В поисках меня ты проявил изобретательность и упорство. Сложилось всё остроумно… Но нет никакого сомнения, конечно, что мы с тобой теперь неизбежно и скоро встретимся. Мы всегда будем рады видеть тебя с Лидой у нас. Если же на большое путешествие вы раскачаетесь нескоро, – то ведь необходимость служебных поездок в Москву рано или поздно всегда возникает. И как только у тебя таковая возникнет (а если работать не будешь – так просто при любой возможности) – ты из Москвы непременно приезжай к нам, телеграфируй о приезде, встретим. Из Москвы к нам езды 3,5 часа, поездов в сутки идёт до двадцати, и легко уехать, взяв билет прямо перед приездом (с Казанского вокзала. Круглая башня)…»

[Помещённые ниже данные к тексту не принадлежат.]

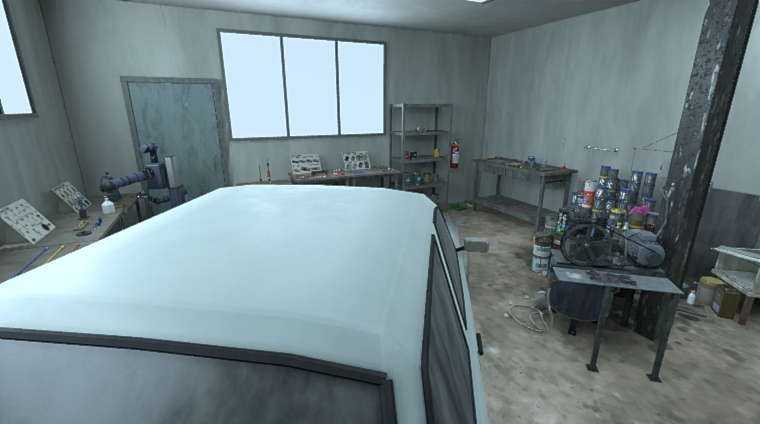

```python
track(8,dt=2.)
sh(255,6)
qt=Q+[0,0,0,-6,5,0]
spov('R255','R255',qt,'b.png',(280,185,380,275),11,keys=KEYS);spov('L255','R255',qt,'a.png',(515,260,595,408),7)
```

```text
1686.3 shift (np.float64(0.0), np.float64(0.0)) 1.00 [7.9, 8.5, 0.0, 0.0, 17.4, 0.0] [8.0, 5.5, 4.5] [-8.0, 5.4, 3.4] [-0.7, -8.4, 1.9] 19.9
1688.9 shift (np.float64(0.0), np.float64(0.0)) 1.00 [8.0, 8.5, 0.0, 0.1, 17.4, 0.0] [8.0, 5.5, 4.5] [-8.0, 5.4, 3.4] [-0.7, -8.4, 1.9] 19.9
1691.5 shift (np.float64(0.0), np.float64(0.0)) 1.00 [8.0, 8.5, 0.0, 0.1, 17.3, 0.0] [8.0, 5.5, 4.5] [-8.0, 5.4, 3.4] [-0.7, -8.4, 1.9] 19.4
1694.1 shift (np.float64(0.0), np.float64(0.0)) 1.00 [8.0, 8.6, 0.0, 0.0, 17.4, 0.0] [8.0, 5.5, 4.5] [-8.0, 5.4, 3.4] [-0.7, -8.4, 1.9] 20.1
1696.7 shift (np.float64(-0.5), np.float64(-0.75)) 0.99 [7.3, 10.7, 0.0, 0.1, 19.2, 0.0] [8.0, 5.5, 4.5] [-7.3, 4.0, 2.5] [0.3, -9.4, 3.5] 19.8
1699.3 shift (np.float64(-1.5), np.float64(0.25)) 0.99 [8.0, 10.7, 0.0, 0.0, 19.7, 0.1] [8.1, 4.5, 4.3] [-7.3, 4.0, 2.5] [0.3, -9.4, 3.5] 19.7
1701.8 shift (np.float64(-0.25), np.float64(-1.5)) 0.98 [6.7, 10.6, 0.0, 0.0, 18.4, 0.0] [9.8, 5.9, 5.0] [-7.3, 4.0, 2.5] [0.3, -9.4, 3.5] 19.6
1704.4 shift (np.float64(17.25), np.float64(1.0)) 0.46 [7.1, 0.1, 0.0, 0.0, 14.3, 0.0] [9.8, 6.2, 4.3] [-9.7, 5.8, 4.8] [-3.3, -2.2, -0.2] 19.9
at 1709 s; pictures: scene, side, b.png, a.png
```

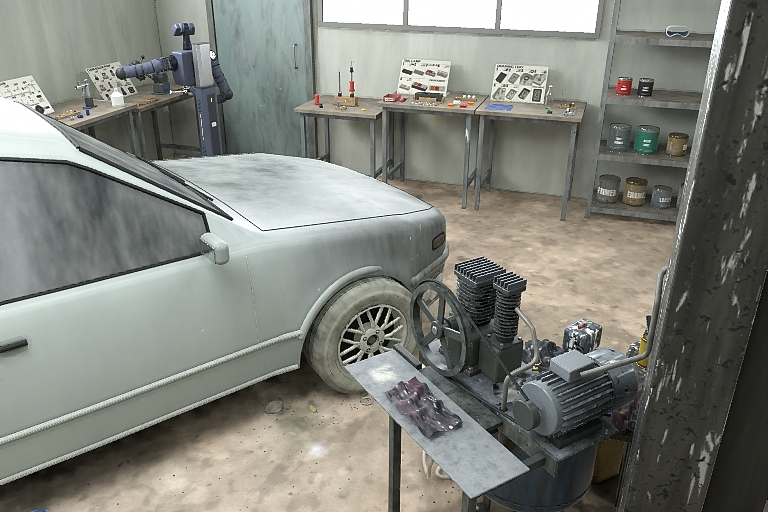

При  первой возможности отправился в Рязань. Встретили меня со всем радушием. Как мне показалось, Наташа ничуть не изменилась, а вид Александра Исаевича удивил:

– Саня, ты какой-то высокий стал! Да ты ли это?

– Да я, я, Лёня! – отвечает и весело смеётся…

День и полночи пролетели столь же незаметно, как и много лет назад в вагоне поезда «Ростов-Москва»…

6. Незваный гость

Друзей у меня немало, навещаю их частенько – без предупреждения. Таким же манером вторично нагрянул в Рязань через месяц и… оторопел. Александр Исаевич – чернее тучи. Всегда приветливая Наташа на этот раз тоже расстроена, молчит. Ожгла мысль: здесь мне не рады! А куда деваться? На вокзал, проторчать там ночь и первым поездом вернуться в Москву? На дворе – зима, мороз, темень, позднее время… Всё же предложили переночевать, но было уже не до разговоров. Утром Александр Исаевич самолично проводил меня до вокзала.

Столь холодный приём понял позднее. Солженицын начинал работу над «Архипом» (так звали супруги между собой «Ахипелаг Гулаг»). Любой неожиданный визит мог вызвать подозрение: под каким видом знакомого подослан ли к ним соглядатай? Несомненным оставалось одно: без специального приглашения к Солженицыным являться нельзя.

Когда Лёня явился без предупреждения в Рязань, А.И. был раздосадован не его появлением, а тем, что гости отвлекают его от писания. Никаких, конечно, подозрений Лёня не вызывал, причина, повторяю, сосредоточенность на работе – и только. Солженицын всегда находился в «споре со временем», уплотнение времени – всегда было его главной заботой.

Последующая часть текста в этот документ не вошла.